在泰德穆爾遺址,主要有一條長約1100多米的通往貝爾(即太陽神)神廟的大道。神廟前建有巨大的拱門和柱廊,廊柱多達400根,每根高約16米,目前還有100多根立柱保存完好。除貝爾神廟外,城中還留有凱旋門、會館、劇場等遺跡。泰德穆爾的墓葬形制多樣,墳冢的修建分塔式、穴式、神廟式等類型,在墓室內壁一般還繪制了死者的畫像。泰德穆爾的壁畫藝術也達到了較高水平,在西亞美術史上占有一定的地位。
迦薩尼國(公元5世紀~636年)
公元273年羅馬皇帝奧勒利安滅泰德穆爾國。至此,在伊斯蘭教誕生前阿拉伯半島北部具有較強獨立性的阿拉伯區域性小王國的歷史基本宣告終結。存留下的幾個較有名的阿拉伯小王國,如我們已述說過的希拉國和現在要講述的迦薩尼國,大多喪失了自身的獨立性;前者是有名的波斯帝國的附庸國,后者則成了東羅馬帝國的附庸國。由于迦薩尼國地處敘利亞羅馬帝國東部邊陲,因此它實際成了羅馬人抵御防范波斯人入侵的前沿陣地。而迦薩尼和希拉兩國也一直處于敵對狀態,直到穆斯林占領時期。
“迦薩尼”實際是一條河流的名字。阿拉伯半島也門的艾史特部族,約在5世紀前后分多批向北遷徙。其中有一個名叫杰夫奈的部落,他們向北遷徙至今約旦境內的白爾高地區,寄居于先于他們來自也門的古達阿部族的蘇萊哈人的轄區。由于杰夫奈部落在迦薩尼河旁構筑營地,周圍地區的部落民就隨口稱呼他們為“迦薩尼人”,久而久之,這個稱謂被廣泛使用,而他們的本名反而逐漸被人遺忘了。

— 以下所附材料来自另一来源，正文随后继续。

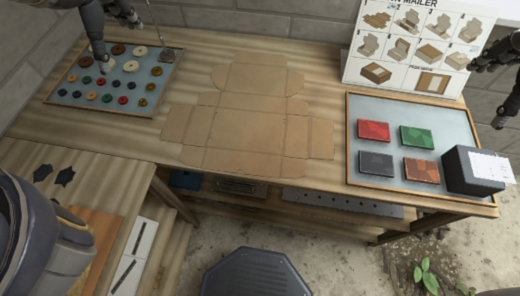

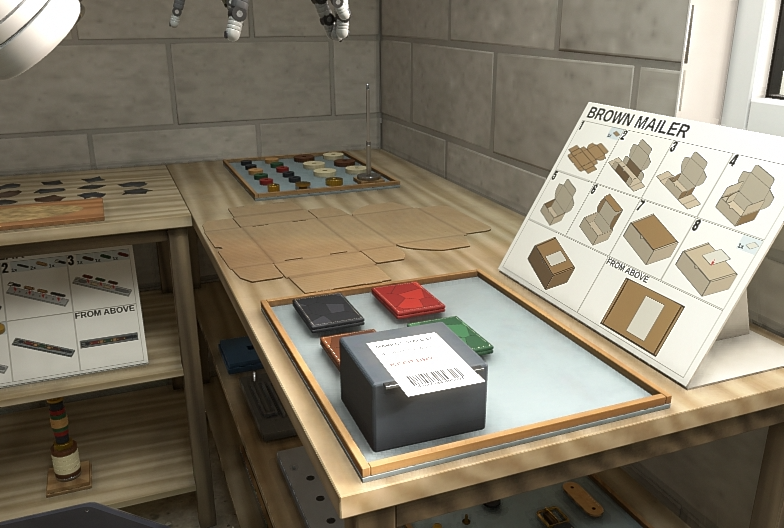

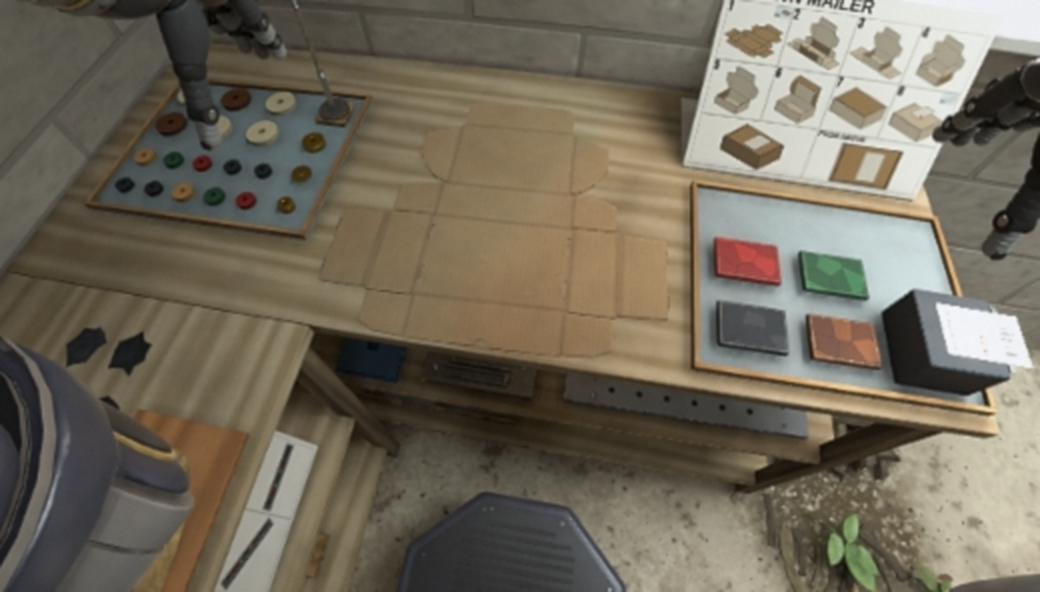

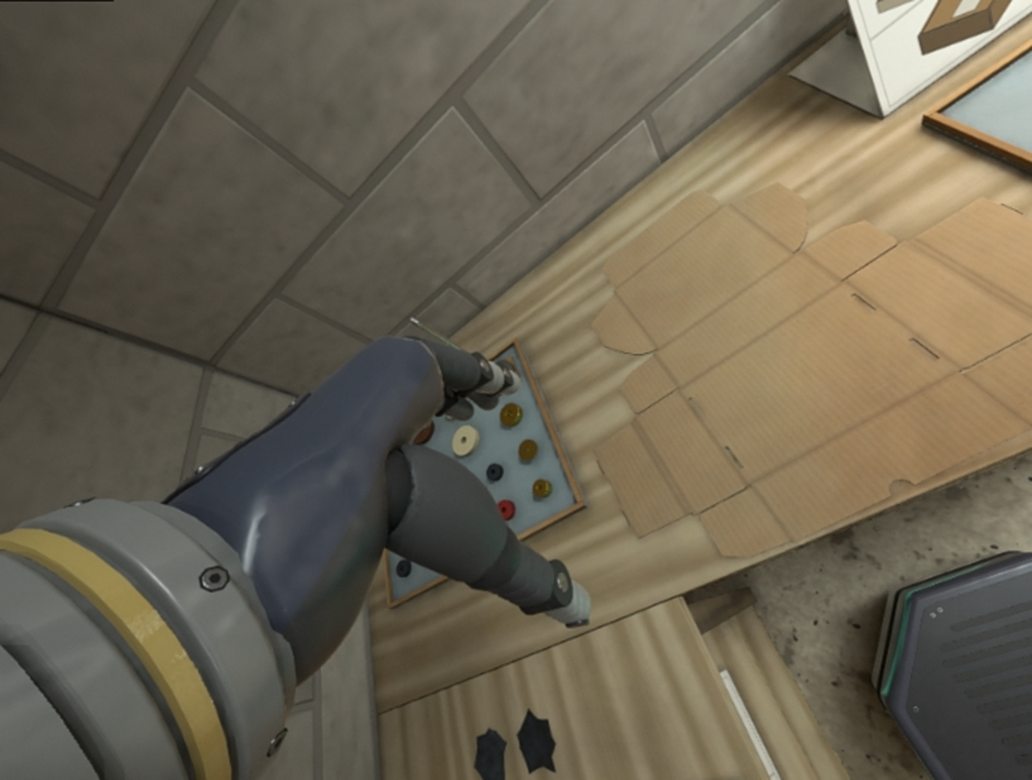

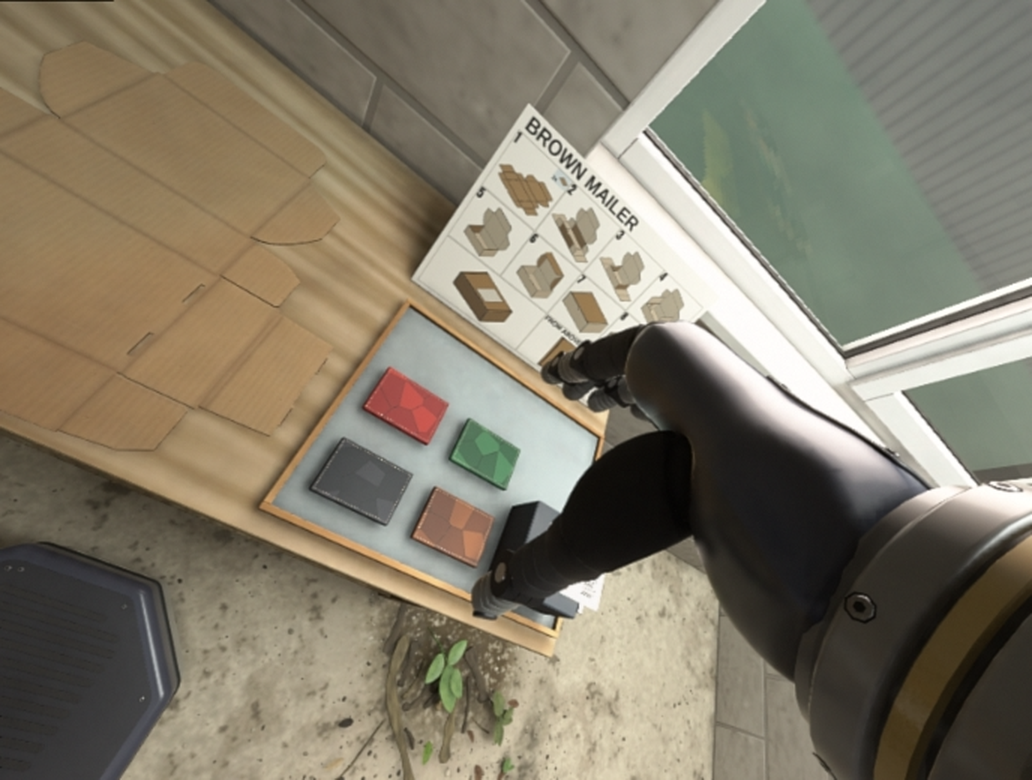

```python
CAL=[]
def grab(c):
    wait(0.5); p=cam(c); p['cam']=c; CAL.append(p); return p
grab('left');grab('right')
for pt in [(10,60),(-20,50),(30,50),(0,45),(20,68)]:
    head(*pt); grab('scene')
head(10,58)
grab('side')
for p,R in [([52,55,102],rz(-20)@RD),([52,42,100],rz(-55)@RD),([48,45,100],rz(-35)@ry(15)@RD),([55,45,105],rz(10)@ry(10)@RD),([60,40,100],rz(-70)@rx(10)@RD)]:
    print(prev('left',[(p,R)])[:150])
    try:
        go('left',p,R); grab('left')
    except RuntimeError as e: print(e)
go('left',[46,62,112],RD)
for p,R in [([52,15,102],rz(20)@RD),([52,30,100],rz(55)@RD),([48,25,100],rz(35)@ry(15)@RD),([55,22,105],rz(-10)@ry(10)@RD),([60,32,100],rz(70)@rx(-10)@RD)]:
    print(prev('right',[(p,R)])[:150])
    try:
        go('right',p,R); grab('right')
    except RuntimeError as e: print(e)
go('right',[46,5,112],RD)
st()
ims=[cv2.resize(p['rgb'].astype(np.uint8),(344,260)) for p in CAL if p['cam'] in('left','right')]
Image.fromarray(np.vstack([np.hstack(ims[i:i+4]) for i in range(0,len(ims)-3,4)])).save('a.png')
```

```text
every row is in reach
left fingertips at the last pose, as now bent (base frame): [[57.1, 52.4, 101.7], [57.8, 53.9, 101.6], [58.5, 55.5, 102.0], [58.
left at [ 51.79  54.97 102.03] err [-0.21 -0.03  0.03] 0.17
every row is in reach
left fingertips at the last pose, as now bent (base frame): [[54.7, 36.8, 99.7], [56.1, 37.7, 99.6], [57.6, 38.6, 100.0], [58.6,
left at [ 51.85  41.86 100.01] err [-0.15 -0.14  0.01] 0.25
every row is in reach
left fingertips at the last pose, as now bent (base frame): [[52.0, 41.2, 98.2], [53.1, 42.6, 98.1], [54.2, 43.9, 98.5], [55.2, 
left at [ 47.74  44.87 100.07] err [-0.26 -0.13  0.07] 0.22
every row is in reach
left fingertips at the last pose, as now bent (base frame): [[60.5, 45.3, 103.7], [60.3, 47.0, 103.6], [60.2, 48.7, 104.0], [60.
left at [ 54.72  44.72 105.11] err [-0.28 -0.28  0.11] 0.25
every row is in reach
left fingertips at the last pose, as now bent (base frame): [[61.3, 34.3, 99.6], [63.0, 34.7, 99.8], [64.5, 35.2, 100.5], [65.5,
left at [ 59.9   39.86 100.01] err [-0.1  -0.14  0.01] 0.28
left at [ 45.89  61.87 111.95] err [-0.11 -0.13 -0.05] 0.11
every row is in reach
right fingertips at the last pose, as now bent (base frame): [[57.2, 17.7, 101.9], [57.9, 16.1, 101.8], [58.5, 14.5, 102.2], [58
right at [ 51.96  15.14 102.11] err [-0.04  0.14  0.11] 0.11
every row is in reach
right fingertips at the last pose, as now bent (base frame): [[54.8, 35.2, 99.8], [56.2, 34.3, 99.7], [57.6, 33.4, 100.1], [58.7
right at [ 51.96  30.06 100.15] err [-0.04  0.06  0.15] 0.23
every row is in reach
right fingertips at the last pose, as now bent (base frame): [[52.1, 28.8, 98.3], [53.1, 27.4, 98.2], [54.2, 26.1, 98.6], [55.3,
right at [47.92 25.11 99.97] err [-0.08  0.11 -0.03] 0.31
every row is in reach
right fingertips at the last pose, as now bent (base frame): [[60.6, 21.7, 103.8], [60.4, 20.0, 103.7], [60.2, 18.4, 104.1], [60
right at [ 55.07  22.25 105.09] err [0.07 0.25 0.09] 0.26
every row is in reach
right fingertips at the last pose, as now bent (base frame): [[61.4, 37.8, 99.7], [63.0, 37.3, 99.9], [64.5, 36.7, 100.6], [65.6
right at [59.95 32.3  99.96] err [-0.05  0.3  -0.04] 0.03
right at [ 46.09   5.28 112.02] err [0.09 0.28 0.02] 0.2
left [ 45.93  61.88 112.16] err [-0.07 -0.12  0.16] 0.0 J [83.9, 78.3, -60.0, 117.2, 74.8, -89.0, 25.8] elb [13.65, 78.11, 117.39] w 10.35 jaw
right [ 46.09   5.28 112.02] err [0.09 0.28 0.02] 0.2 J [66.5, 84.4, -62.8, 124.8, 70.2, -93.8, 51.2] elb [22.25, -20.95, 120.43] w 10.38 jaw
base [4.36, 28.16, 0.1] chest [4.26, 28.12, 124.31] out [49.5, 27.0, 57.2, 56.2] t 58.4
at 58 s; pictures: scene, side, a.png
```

借住在蘇萊哈人轄區的迦薩尼人過著寄人籬下的生活,備受蘇萊哈人的剝削壓迫,如每個人每年必須向蘇萊哈人交納一至三個第納爾的人丁稅。約在5世紀中,迦薩尼人的勢力逐漸壯大。迦薩尼人因不滿蘇萊哈人的統治,發生了抗稅和殺害稅吏的事件,并由此引發了迦薩尼人和蘇萊哈人之間的爭戰。結果,迦薩尼人取得了勝利,他們從蘇萊哈人手里奪取了統治權。此后,迦薩尼人的勢力范圍不斷擴大,遠達西奈半島、約旦和敘利亞東南部等地區。

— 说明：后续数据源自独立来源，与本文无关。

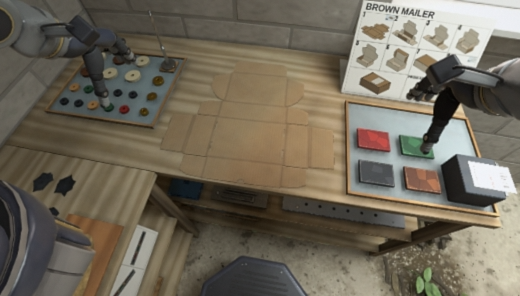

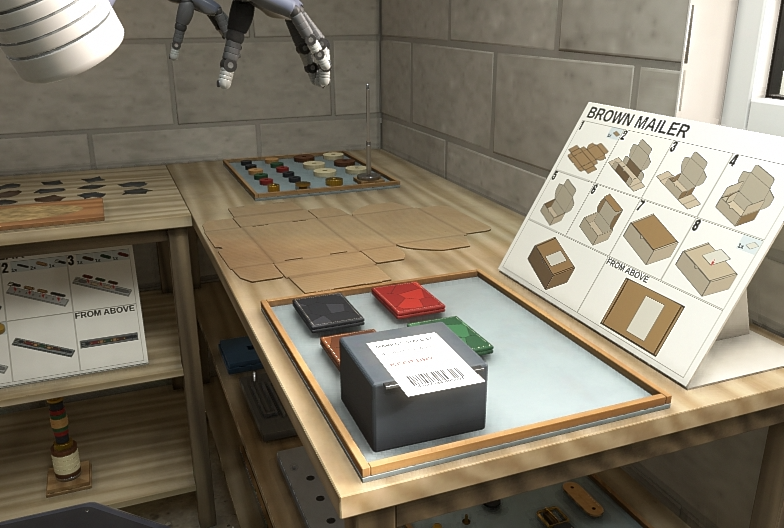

關于迦薩尼人的建國年代,史學界致今還沒有定論。目前較多的看法則定在公元5世紀中葉,即基督教聶斯脫里派在敘利亞等西亞地區興起的時代。關于迦薩尼的第一位國王,在各種傳述中也說法各異。根據黎巴嫩著名歷史學家哈姆宰·本·艾哈邁德(? ~1520年)考訂的迦薩尼王表,其第一位國王是杰夫奈,且在位期長達45年。另外,出生于迦薩尼時代、在伊斯蘭教初期被喻為“先知詩人”的哈薩尼·本·沙比特,曾在詩歌中炫耀自己含有迦薩尼王族的血統,他也同樣把杰夫奈認作迦薩尼的開國君主。而迦薩尼國歷史上有確鑿記載的一位國王,是哈里斯·本·杰卜萊(529~569年在位)。

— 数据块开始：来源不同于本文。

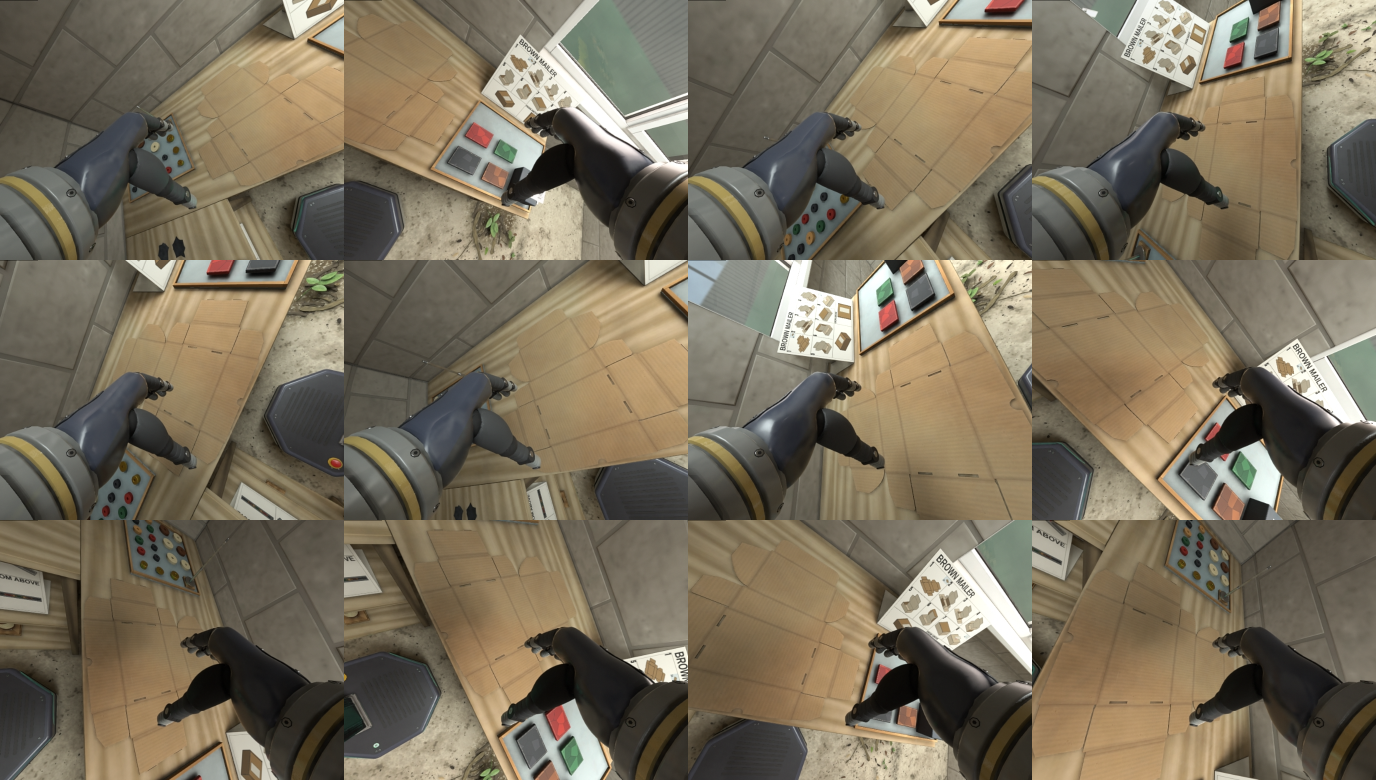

史料中記載了這樣一段歷史:563年11月哈里斯曾出訪拜占廷首都君士坦丁堡,受到了盛大的歡迎和隆重的接待。據傳述,哈里斯與拜占廷皇帝查士丁尼一世商討了他身后的繼承問題。569年哈里斯病逝,由其子門迪爾繼位(569~581年)。門迪爾繼位后仍繼續貫徹敵視希拉的方針,對它發動了多次戰爭。580年,迦薩尼人攻入了希拉城,大肆擄掠,并放火焚毀了城中的許多建筑物,使希拉國遭受了慘重損失。
580年門迪爾國王出訪君士坦丁堡,同樣受到了拜占廷皇帝的盛情接待,并饋贈給他許多稀世珍寶,其中包括一頂價值連城的王冠。但好景不長,門迪爾隨即失寵于拜占廷。同年,拜占廷出兵敘利亞進攻波斯。當拜占廷大軍抵達幼發拉底河時,發現大橋被毀,大軍根本無法前進,只得被迫后撤。拜占廷皇帝即懷疑門迪爾暗中勾結波斯,于是不問青紅皂白把他抓了起來并放逐至西西里島長期幽禁。門迪爾被放逐后由他的兒子努爾曼繼位(581~583年在位),努爾曼之后迦薩尼逐漸走向衰微。613年波斯帝國西侵,在攻占耶路撒冷和大馬士革的軍事行動中也殃及迦薩尼國而使之受到了重創。迦薩尼國的末代國王杰卜萊·本·艾伊罕(約公元635~641年在位)曾協同拜占廷反對穆斯林的進軍。636年穆斯林與拜占廷之間爆發的耶爾穆克戰役,杰卜萊也出兵支持拜占廷反對穆斯林,結果穆斯林贏得了勝利,占領了敘利亞全境,迦薩尼國消亡。杰卜萊在穆斯林占領時期,出于軍事壓力被迫歸信了伊斯蘭教,但不久即尋找機會逃往君士坦丁堡,后病逝于該城。
迦薩尼國通用阿拉伯語,書面語言則以阿拉伯術語為主。居民多信奉基督教,屬敘利亞的一性派。文學、藝術、建筑等文化領域也深受希臘、羅馬的影響。